The island Emma chooses for her and Maddy’s next work assignment in Minneapolis, Minnesota, is much like the metaphorical island she uses to describe herself in relation to others. The island is extremely inconvenient and difficult to get to. It’s just large enough for a few people to reside on. The single pontoon is the only way on and off the island, leaving it up to Emma and Maddy to decide who comes and goes and when. Emma’s small, metaphorical island is more untouchable even than the literal island. While Maddy and Amber are residents of Emma’s metaphorical island, “everyone else is on the shore [and] sometimes [Emma] wish[es she] could go get them, but […] do[esn’t] have the space for them” (150).

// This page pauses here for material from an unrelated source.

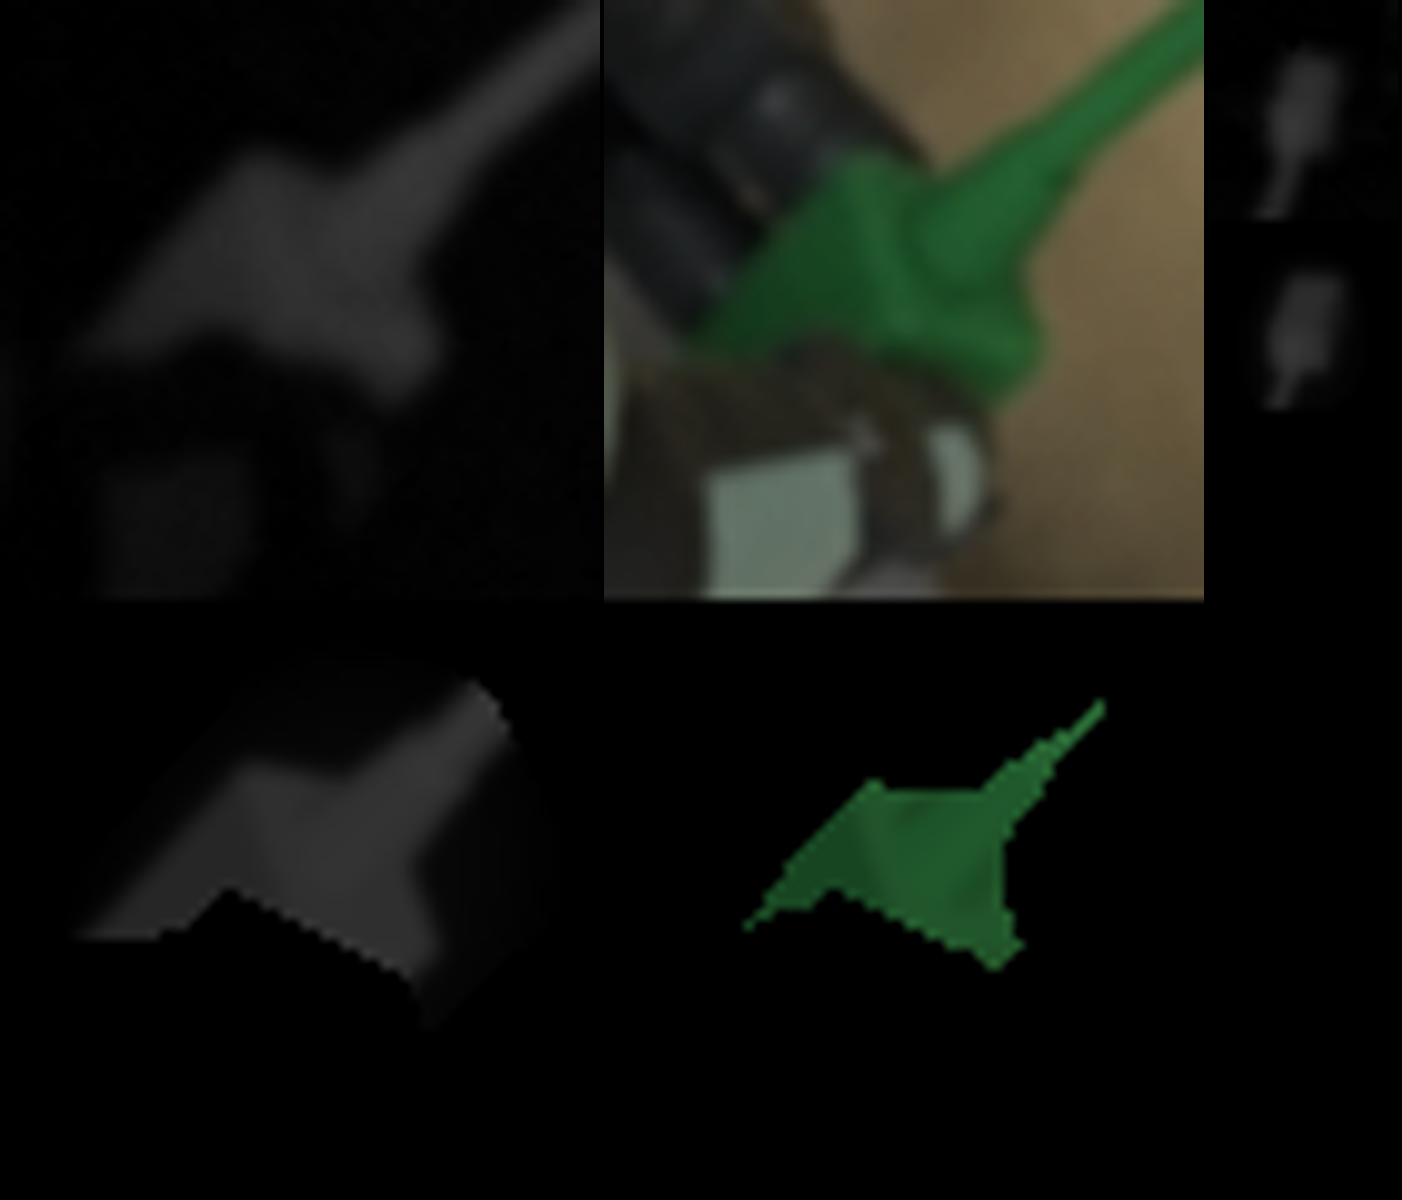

When Emma becomes sick, she experiences firsthand the dangers of isolating herself on these islands. In the case of the literal island, there is no way for Justin or paramedics to access the island quickly should she need them. In these scenes, Maddy is across the country and not available to care for Emma or ferry people over with the pontoon, and Neil, the owner of the yacht and the only other mode of lake transportation, is out of the country. In the case of the metaphorical island, Emma feels all alone in a cottage with no address, “a million miles from shore and nobody was coming” (269). This isolation is confirmed by her call to Amber, which goes straight to voicemail. Nobody on her metaphorical island is available to help her, and Emma begins to see the disadvantages and dangers of this coping mechanism.